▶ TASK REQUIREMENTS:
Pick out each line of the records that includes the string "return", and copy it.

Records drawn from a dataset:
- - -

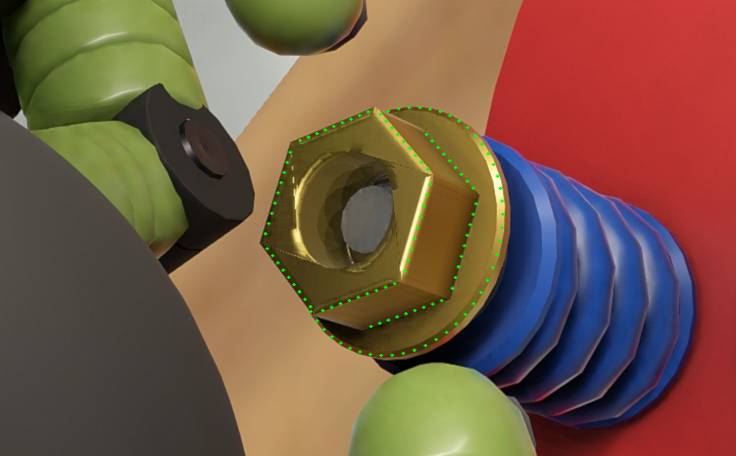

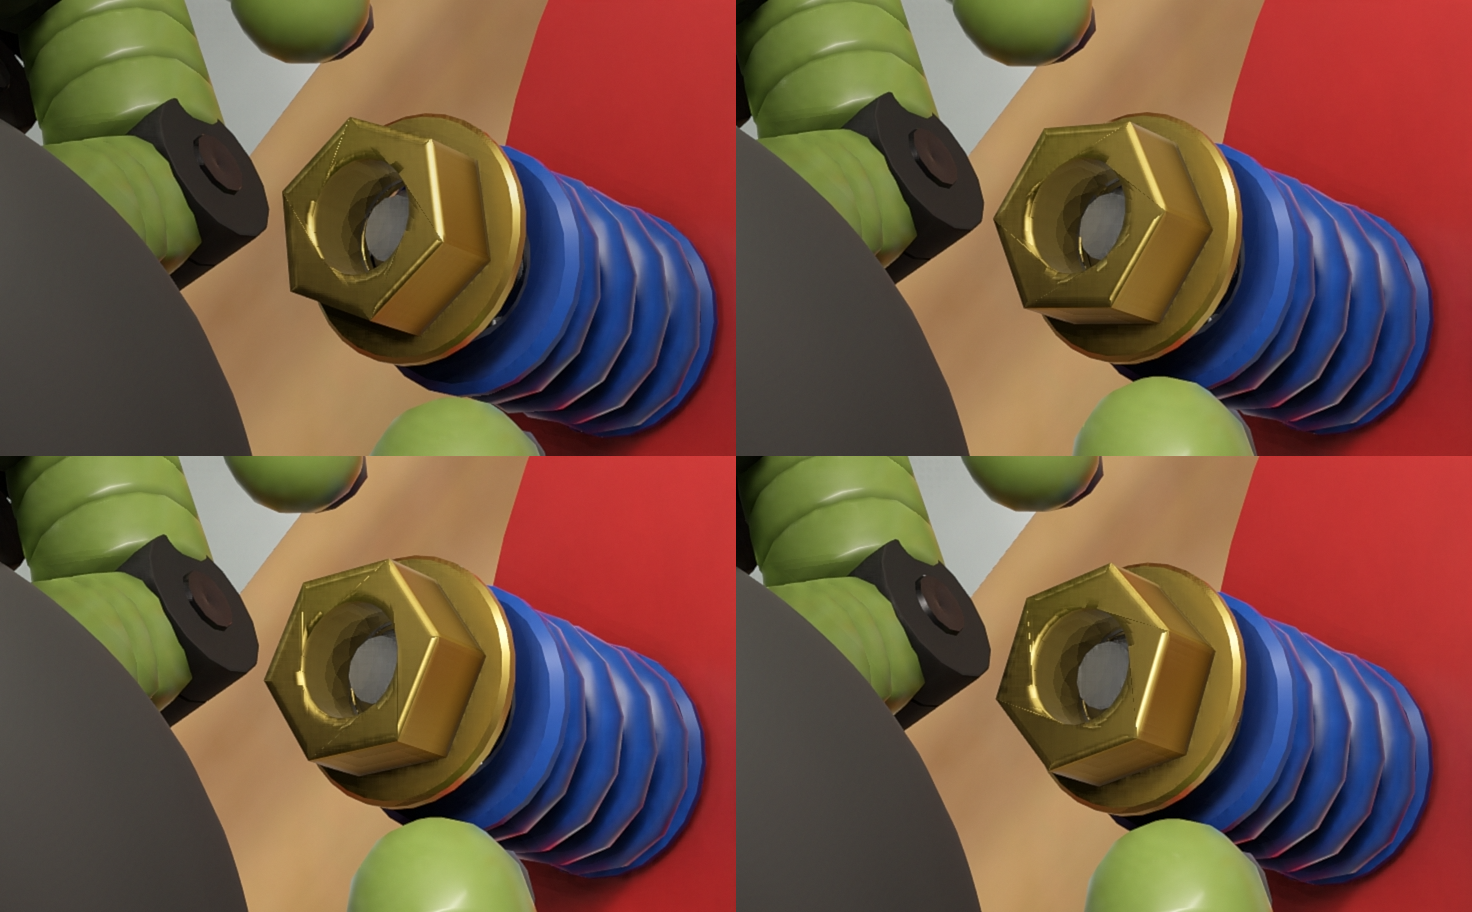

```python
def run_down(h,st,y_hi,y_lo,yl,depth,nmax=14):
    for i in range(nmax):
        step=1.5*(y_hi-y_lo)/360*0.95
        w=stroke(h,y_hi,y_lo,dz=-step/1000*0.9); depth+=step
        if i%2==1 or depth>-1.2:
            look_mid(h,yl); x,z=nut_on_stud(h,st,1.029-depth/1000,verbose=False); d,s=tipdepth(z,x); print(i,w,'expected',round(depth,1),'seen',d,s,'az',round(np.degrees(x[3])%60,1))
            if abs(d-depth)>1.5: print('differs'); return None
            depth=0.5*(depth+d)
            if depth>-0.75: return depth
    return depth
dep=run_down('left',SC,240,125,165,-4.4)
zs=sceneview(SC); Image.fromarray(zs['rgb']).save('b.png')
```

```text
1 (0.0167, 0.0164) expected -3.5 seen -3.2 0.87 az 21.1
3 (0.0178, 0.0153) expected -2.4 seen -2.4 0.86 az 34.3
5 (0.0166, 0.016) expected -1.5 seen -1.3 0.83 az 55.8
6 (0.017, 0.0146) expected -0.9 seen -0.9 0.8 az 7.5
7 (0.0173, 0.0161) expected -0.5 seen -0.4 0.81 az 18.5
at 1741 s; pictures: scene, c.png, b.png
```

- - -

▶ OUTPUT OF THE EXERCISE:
            if abs(d-depth)>1.5: print('differs'); return None
            if depth>-0.75: return depth
    return depth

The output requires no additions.